Kutai Timur – Sebuah pertengkaran kecil antara pasangan suami istri di Kecamatan Sangatta Utara, Kutai Timur (Kutim), berakhir dengan kekerasan. Pria berinisial FT tak mampu menahan emosi hingga memukul dan mencekik istrinya, SIP, di rumah mereka, Jumat (22/8/2025) pagi.
Insiden terjadi sekitar pukul 06.45 WITA di Perumahan HTR Blok D No.10, Jalan AW Syahrani, Sangatta Utara. Perselisihan bermula ketika FT melarang anaknya berangkat ke sekolah lantaran hujan deras. Larangan itu justru menimbulkan adu mulut dengan SIP, hingga berujung pada tindakan kekerasan fisik.
Korban sempat mengalami luka di bibir dan tangan akibat peristiwa tersebut. Namun tak lama kemudian, FT menyesali perbuatannya dan menyampaikan permintaan maaf di hadapan keluarga serta tokoh masyarakat sekitar.
Setelah melalui proses penyelidikan, Kejaksaan Negeri (Kejari) Kutai Timur memutuskan perkara tersebut dapat diselesaikan lewat jalur keadilan restoratif. Langkah ini diambil berdasarkan surat resmi Nomor B-3973/O.4.20/Etl.2/10/2025 yang dikeluarkan Kejari Kutim.
“Kasus ini memenuhi semua unsur keadilan restoratif. Pelaku bukan residivis, ancaman hukumannya di bawah lima tahun, dan yang terpenting, korban dan pelaku telah berdamai secara sukarela,”jelas Kepala Seksi Pidana Umum (Kasipidum) Kejari Kutim, Bayu Fermady, Rabu (22/10/2025).
Proses perdamaian berlangsung di Rumah Restorative Justice Desa Sangatta Bara, pada 9 Oktober 2025. Dalam kesempatan itu, FT menyampaikan permohonan maaf secara terbuka dan berjanji untuk memperbaiki perilakunya.
“Keduanya sudah sepakat untuk berdamai dan melanjutkan kehidupan rumah tangga dengan lebih baik. Masyarakat juga ikut mendukung penyelesaian damai ini,”tambah Bayu.
Dari hasil pemeriksaan, sejumlah barang bukti diamankan, antara lain baju lengan panjang krem bermotif bunga, celana panjang karet warna krem, dan jaket biru navy. Seluruh barang tersebut telah dikembalikan kepada FT selaku pemilik.

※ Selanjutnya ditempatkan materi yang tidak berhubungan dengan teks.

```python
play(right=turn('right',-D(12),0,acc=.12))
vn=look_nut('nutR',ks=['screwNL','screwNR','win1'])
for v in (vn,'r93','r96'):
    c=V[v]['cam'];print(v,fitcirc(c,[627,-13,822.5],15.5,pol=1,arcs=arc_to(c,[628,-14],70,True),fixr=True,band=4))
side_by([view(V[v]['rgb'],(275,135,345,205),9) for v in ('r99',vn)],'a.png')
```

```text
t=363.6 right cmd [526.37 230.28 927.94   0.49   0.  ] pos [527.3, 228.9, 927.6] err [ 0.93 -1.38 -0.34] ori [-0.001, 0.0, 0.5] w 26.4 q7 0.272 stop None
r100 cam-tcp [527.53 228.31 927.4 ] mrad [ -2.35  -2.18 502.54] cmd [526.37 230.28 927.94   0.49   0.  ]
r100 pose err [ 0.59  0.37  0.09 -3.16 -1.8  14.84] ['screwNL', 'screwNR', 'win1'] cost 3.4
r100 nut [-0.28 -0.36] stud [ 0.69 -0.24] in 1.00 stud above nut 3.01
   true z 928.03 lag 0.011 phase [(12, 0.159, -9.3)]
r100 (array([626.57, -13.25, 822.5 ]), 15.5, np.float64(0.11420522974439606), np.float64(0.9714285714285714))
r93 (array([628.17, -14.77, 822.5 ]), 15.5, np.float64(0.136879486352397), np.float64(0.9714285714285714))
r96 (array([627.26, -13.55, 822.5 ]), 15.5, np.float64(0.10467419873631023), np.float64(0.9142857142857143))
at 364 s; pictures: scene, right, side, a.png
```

Kejari Kutim menegaskan bahwa penghentian perkara ini didasarkan pada Peraturan Kejaksaan Nomor 15 Tahun 2020 tentang Penghentian Penuntutan Berdasarkan Keadilan Restoratif, serta Pedoman Jaksa Agung Nomor 24 Tahun 2021.
“Keadilan restoratif bukan berarti membebaskan pelaku dari kesalahan, tetapi memulihkan hubungan sosial dan memberikan kesempatan untuk memperbaiki diri,”tegasnya.
Meski begitu, pihak kejaksaan menekankan bahwa keputusan ini bisa dibuka kembali jika ditemukan alasan baru oleh penyidik atau jika ada keputusan pengadilan yang menyatakan penyelesaian tidak sah.
Dengan berakhirnya perkara tersebut, Kejari Kutim berharap pendekatan keadilan restoratif bisa menjadi contoh penyelesaian yang berlandaskan kemanusiaan.
“Tujuan hukum tidak hanya menghukum, tetapi menghadirkan kedamaian dan pemulihan bagi semua pihak. Selama kedua belah pihak beritikad baik, jalur damai adalah pilihan terbaik,”tutup Bayu.